Вот комната на втором этаже, где Ленин с Троцким провели пару-тройку ночных часов с 25 на 26 октября – улегшись отдыхать на расстеленных газетах: в Смольном было принято спать на полу или на столах. Теперь в коридоре в этом месте картинная галерея послереволюционных хозяев города: и если в глазах писанных маслом Зиновьева, Яковлева, Матвиенко Ленин с Троцким наверняка прочли бы укор, то друг на друга они смотрели с доброжелательным скепсисом, каждый радовался, что нашел, наконец, равноценного – но вот надежного ли? – партнера. «Власть завоевана, по крайней мере в Петрограде. ‹…› На уставшем лице бодрствуют ленинские глаза. Он смотрит на меня дружественно, мягко, с угловатой застенчивостью, выражая внутреннюю близость. “Знаете, – говорит он нерешительно, – сразу после преследований и подполья к власти… – он ищет выражения, – es schwindelt[21], – переходит он неожиданно на немецкий язык и показывает рукой вокруг головы. Мы смотрим друг на друга и чуть смеемся».

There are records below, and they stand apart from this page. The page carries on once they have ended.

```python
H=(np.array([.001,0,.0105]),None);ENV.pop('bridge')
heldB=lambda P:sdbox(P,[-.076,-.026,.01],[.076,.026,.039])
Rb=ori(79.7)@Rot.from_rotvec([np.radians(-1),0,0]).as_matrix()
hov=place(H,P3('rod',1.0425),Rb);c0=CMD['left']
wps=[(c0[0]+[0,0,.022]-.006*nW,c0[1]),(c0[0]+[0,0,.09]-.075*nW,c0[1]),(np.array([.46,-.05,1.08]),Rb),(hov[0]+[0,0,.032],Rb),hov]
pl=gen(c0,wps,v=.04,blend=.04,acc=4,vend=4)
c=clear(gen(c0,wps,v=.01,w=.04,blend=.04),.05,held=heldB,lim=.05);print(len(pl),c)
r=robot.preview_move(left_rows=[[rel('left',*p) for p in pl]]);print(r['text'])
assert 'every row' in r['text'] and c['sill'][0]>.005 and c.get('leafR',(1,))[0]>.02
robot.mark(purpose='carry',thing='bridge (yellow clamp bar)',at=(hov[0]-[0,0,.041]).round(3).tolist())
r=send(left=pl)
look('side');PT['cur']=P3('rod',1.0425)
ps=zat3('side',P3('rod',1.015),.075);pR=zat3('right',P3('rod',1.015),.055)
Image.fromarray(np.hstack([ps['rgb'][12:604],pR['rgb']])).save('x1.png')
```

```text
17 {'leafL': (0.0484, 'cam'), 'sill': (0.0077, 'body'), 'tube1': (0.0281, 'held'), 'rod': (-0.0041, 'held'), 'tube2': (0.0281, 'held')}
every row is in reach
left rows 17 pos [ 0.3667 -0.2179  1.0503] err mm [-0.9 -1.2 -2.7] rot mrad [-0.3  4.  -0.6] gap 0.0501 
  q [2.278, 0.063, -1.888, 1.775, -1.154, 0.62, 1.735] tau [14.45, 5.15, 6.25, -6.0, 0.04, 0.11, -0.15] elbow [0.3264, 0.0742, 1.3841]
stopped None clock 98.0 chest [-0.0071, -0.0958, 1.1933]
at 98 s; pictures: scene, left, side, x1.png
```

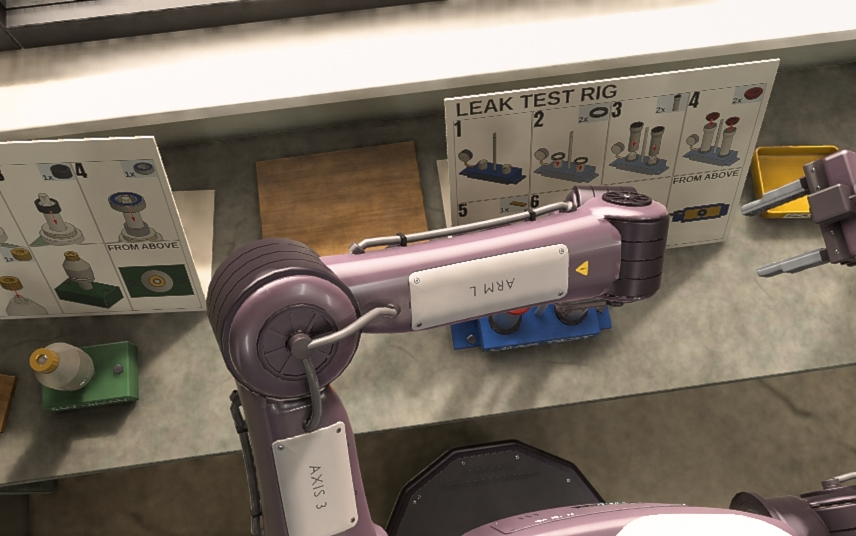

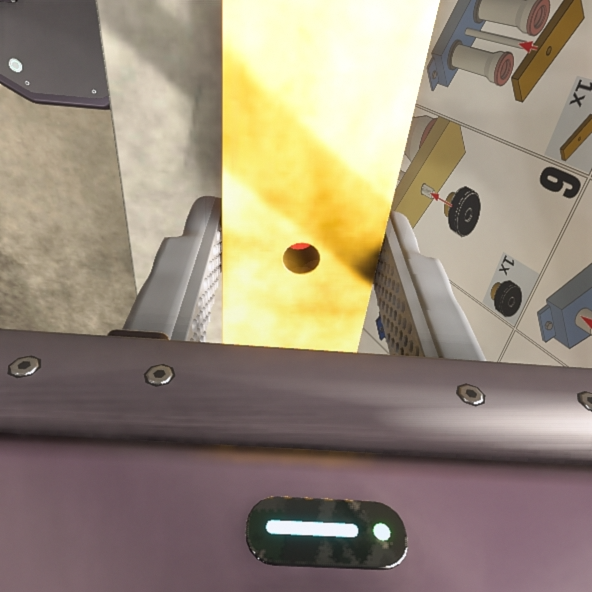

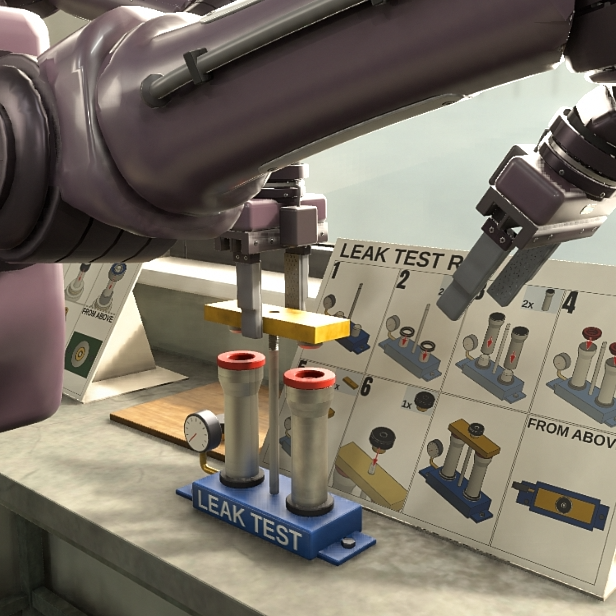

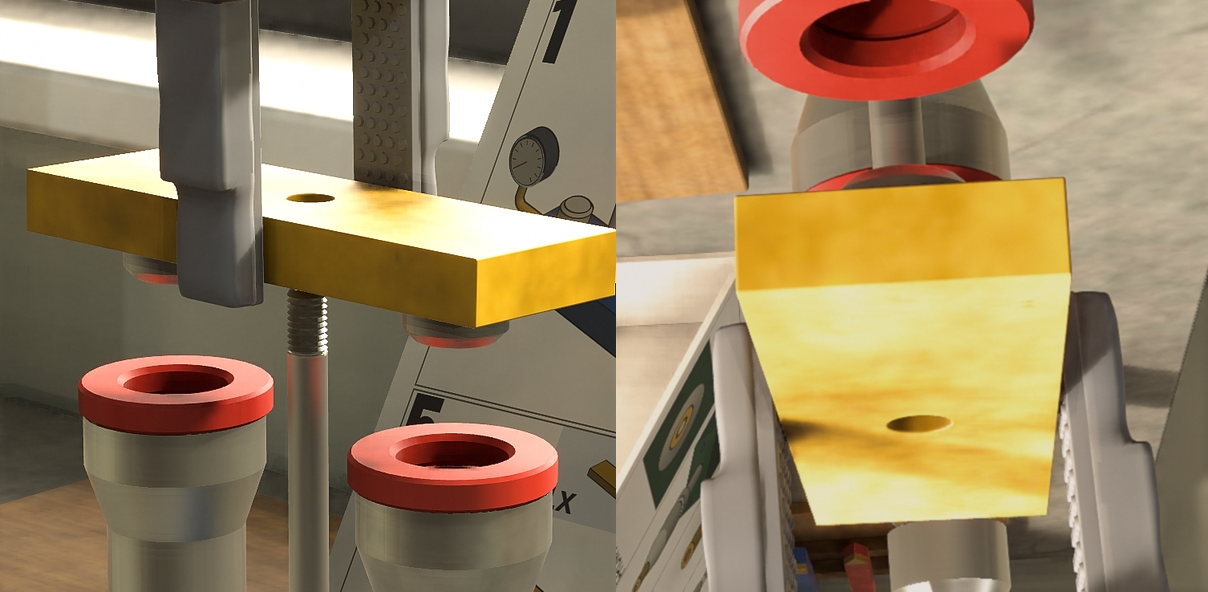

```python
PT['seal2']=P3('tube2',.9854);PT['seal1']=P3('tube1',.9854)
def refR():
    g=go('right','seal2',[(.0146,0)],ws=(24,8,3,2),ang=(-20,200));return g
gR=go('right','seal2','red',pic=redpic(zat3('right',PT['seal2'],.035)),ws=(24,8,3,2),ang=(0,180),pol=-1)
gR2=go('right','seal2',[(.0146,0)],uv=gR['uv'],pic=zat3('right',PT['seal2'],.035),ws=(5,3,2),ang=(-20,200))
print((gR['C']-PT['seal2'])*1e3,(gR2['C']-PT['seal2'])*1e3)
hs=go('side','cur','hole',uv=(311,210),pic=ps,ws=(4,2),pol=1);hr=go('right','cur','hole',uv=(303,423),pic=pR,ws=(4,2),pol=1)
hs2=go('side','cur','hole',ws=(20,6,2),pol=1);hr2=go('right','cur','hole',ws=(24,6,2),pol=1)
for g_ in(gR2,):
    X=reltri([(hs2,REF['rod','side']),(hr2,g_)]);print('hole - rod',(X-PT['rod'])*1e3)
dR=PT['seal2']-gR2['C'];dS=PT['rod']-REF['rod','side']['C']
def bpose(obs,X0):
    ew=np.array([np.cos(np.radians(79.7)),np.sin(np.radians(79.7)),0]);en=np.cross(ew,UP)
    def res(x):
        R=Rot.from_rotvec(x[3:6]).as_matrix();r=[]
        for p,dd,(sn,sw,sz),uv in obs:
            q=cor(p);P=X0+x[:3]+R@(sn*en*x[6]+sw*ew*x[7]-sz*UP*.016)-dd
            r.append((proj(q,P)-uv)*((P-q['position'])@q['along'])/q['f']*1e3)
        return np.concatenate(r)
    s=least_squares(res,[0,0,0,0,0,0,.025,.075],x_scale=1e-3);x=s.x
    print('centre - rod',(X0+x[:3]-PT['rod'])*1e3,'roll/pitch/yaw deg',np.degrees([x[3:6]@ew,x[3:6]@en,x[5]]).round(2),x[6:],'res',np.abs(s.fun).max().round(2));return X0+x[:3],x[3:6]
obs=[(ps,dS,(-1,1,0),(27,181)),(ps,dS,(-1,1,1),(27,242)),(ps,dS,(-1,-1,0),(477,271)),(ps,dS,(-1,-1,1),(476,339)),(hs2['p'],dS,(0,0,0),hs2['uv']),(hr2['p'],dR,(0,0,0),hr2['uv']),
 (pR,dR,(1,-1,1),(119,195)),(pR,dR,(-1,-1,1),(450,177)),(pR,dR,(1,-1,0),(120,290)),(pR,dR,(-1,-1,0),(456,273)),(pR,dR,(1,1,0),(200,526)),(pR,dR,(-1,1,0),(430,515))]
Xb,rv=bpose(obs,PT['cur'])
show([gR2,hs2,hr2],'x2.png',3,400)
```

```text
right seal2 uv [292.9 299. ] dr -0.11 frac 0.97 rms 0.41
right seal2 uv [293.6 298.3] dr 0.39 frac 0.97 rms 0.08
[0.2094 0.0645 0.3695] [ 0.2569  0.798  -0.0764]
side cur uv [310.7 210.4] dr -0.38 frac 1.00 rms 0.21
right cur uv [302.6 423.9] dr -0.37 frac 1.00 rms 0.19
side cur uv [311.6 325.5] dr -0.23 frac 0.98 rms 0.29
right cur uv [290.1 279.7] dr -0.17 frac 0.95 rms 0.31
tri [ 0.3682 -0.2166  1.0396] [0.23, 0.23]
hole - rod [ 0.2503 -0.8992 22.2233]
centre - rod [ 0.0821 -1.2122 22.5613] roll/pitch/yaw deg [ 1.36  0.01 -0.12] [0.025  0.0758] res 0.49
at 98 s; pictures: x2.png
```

Первый кабинет Ленина – на максимальном удалении от входа, третий этаж, правое крыло, дальний угол, окна на две стороны – музеефицирован; здесь Ленин подписал вольную Финляндии – что отчасти компенсируется выставкой неполиткорректных военных плакатов 1940 года: «Дожмем финскую гадину!» – гадина представляет собой паука с гитлероподобной мордой. Между прочим, изначально тут был кабинет председателя Петросовета Троцкого; здесь его интервьюировал Джон Рид; но Троцкий любезно уступил «шестьдесят седьмую» Ленину.

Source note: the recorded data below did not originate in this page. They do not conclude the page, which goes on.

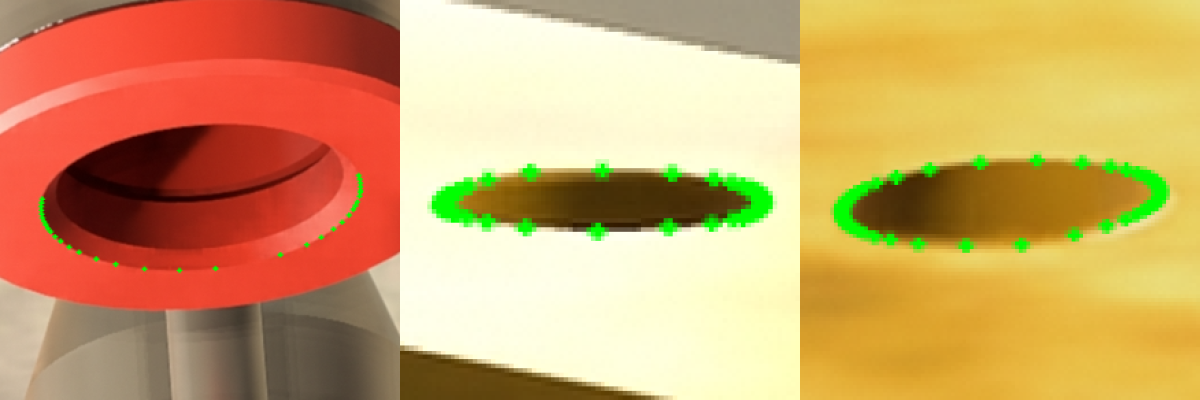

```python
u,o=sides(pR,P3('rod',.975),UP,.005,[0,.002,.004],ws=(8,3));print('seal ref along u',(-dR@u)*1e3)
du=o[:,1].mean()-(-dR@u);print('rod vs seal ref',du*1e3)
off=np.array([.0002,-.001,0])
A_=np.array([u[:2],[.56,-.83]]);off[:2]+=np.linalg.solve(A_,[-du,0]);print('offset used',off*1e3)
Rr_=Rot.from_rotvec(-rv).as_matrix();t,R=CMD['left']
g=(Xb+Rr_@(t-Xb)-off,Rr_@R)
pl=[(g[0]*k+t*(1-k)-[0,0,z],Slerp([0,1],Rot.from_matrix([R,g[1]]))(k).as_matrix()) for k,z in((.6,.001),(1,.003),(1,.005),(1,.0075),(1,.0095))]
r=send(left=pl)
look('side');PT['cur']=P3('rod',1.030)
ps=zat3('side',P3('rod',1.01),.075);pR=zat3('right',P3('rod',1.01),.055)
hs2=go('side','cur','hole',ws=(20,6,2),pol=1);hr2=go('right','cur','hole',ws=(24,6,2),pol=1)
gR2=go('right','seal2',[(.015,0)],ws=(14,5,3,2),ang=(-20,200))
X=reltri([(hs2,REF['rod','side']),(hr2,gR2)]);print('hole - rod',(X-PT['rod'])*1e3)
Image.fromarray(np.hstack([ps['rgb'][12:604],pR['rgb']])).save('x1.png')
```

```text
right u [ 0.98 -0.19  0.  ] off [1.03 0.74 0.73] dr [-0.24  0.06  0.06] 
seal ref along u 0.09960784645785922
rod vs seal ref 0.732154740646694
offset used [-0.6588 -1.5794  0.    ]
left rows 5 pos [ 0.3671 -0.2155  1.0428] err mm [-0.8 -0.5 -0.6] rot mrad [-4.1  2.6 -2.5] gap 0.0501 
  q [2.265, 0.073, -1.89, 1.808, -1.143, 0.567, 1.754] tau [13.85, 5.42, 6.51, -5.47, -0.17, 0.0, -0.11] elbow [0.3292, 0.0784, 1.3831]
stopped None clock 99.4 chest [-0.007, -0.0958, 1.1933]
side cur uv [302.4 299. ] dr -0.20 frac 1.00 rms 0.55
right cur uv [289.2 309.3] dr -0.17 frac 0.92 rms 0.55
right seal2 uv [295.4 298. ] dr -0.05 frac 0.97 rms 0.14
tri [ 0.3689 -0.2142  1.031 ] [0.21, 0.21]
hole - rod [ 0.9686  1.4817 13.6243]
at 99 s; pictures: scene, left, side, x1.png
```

Перед входом – где сейчас мемориальная доска и картина в золотой раме «Ленин во дворе Смольного» Бродского – дежурили двое красноармейцев-рабочих; если они просто торчали на посту, Ленин журил их за потерю времени, выносил стул и предлагал погрузиться в чтение: учитесь управлять своим государством. Если бы часовые просидели здесь чуть дольше положенного, то могли бы развлечь себя разглядыванием гигантского мраморного панно, на котором золотыми буквами – как будто это кодекс Хаммурапи – выдолблен текст первой советской Конституции 1918 года (где, сколько ни смотри, не сыщешь равноправия избирательных прав: буржуазия лишена их вовсе, а один голос рабочих приравнен к пяти крестьянским).